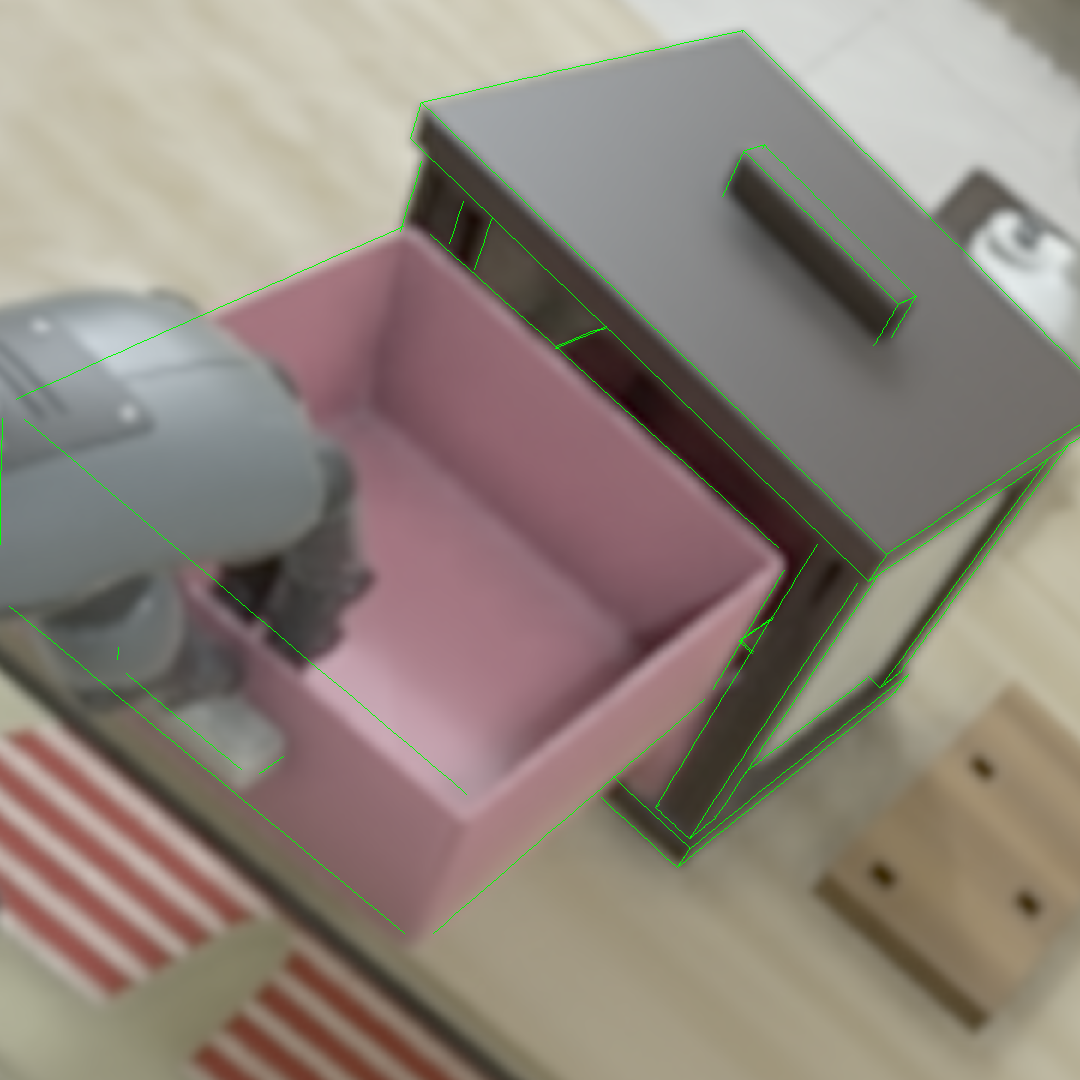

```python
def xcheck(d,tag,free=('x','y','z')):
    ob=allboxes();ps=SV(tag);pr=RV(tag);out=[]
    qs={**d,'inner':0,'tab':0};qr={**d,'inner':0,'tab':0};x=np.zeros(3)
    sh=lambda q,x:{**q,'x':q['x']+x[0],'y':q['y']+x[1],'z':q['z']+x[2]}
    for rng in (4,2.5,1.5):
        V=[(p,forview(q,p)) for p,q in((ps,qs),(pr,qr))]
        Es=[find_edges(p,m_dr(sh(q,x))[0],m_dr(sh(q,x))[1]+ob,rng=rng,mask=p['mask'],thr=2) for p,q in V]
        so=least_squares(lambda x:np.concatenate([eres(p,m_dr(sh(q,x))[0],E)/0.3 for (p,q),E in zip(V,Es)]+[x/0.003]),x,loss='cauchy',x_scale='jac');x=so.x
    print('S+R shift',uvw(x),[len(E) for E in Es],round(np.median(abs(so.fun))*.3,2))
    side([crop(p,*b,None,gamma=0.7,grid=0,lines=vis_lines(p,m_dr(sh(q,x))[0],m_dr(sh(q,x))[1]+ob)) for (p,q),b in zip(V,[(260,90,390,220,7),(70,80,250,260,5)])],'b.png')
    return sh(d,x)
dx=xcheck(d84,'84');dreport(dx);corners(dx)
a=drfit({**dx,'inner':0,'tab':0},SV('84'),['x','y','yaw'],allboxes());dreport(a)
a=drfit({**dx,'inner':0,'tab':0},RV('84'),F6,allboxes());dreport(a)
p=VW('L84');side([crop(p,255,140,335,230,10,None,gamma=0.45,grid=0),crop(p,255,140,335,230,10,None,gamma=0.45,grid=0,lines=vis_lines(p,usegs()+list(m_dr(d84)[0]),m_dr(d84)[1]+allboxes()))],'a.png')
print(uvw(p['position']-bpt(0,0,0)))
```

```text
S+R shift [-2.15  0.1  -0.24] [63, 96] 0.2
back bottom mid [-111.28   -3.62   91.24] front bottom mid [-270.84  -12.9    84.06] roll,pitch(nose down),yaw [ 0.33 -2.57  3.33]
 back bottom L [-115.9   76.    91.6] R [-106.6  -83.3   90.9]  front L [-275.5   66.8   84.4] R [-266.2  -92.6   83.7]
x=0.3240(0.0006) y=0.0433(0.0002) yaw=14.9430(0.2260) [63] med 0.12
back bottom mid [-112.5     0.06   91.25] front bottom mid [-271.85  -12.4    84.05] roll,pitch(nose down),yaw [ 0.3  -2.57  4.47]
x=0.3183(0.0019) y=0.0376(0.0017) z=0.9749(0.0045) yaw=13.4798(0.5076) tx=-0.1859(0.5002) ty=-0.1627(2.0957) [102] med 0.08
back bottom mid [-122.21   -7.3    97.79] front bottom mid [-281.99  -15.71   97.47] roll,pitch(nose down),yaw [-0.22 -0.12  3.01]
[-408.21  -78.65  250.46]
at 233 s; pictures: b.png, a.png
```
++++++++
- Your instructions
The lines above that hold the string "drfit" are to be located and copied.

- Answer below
a=drfit({**dx,'inner':0,'tab':0},SV('84'),['x','y','yaw'],allboxes());dreport(a)
a=drfit({**dx,'inner':0,'tab':0},RV('84'),F6,allboxes());dreport(a)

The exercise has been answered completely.